« February 2007 | Main | April 2007 »

March 2007 Archives

March 1, 2007

Hoot

Hoot by Carl Hiaasen

I think the two things that mark this as a Hiaasen book for younger readers is that the cast isn't quite as huge as usual, there's no sex, and the ending is much unabiguously happy.

March 3, 2007

The Target Shoots First

Funny story -- a couple of years of ago I was involved with an improv show that was based around documentaries. Part of our rehearsal process was to watch regular documentaries. Watching all those docs, I half-remembered one I had heard about and got pretty obsessed about finding it. Two months later, I discovered that a VHS copy had been lying on Erica's coffee table the whole time. I converted the VHS to DVD and then... never watched it. All that effort, and I just... eh.

I had told this story to some friends and then a few days later ran into them again. They had just been to a live This American Life taping and the director of the new TAL TV show, Chris Wilcha, mentioned his first big project... The Target Shoots First.
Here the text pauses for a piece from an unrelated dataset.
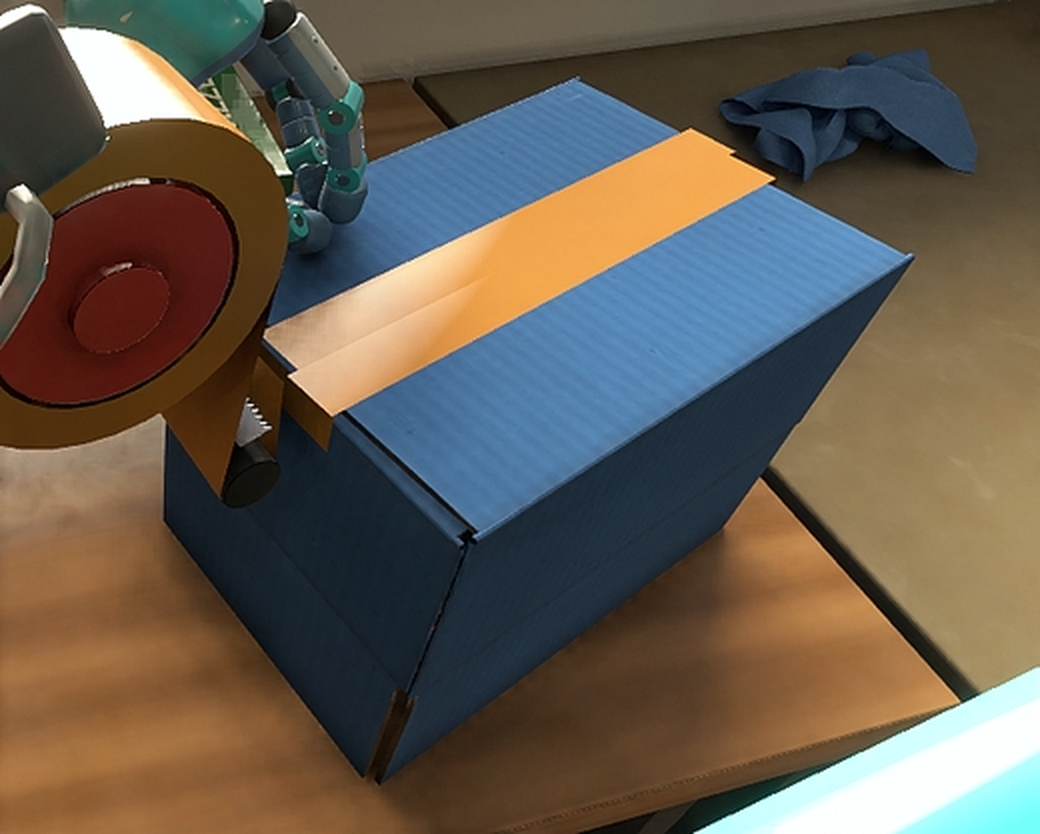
And then I came across the digital files I had made in the process of creating the DVD. I ran them through Instant Handbrake to make a file that could play on my new video iPod. And, over the course of several train rides, I watched it.

In 1992, Christopher Wilcha was hired by the marketing department at Columbia House (the record club people) largely on the basis, it seems, that he was a Nirvana fan and the music industry giant has no idea how to market to the growing alternative music culture. He took a brand new Hi8 camera with him to work and began taping everything. The 200 hours of footage he shot became this 75 minute documentary. It's an inside look at Columbia House, but certainly not an expose. If anything, it's largely about office culture, and Wilcha's struggle to adapt to his new job. It's great, though, and if you can get your hands on a copy, please do.

March 6, 2007

Don't Go Where I Can't Follow

Don't Go Where I Can't Follow

Don't Go Where I Can't Follow is a spare and affecting work from Chicago comic book writer and artist Anders Nilsen. It's snapshots of his relationship with his girlfriend Cheryl Weaver, culminating in her sudden illness and death in the winter of 2005. By no means an exhaustive memoir of their life together, instead we get illustrative moments -- postcards they sent each other, a letter to his sister detailing a comically disastrous camping trip, a short list of Anders' faults as a fiancee. And almost before it's begun, the book is over -- returning from France, Cheryl is diagnosed with cancer and then treatments fail and then she dies. To the reader, it's devastating.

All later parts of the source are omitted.